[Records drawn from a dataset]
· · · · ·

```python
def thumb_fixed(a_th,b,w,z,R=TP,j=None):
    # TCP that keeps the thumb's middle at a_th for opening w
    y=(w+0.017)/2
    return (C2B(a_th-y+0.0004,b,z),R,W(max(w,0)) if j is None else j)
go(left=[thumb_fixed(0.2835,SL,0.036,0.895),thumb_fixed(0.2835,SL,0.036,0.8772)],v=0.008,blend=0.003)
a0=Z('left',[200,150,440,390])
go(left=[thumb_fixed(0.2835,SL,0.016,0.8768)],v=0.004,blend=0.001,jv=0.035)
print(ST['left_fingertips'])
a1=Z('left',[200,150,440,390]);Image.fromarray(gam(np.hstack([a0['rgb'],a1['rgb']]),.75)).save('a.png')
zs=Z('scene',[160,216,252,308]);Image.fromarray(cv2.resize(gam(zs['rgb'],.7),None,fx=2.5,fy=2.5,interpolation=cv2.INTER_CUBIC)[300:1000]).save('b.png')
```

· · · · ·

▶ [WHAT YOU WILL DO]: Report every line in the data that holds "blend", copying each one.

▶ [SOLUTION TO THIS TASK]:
go(left=[thumb_fixed(0.2835,SL,0.036,0.895),thumb_fixed(0.2835,SL,0.036,0.8772)],v=0.008,blend=0.003)
go(left=[thumb_fixed(0.2835,SL,0.016,0.8768)],v=0.004,blend=0.001,jv=0.035)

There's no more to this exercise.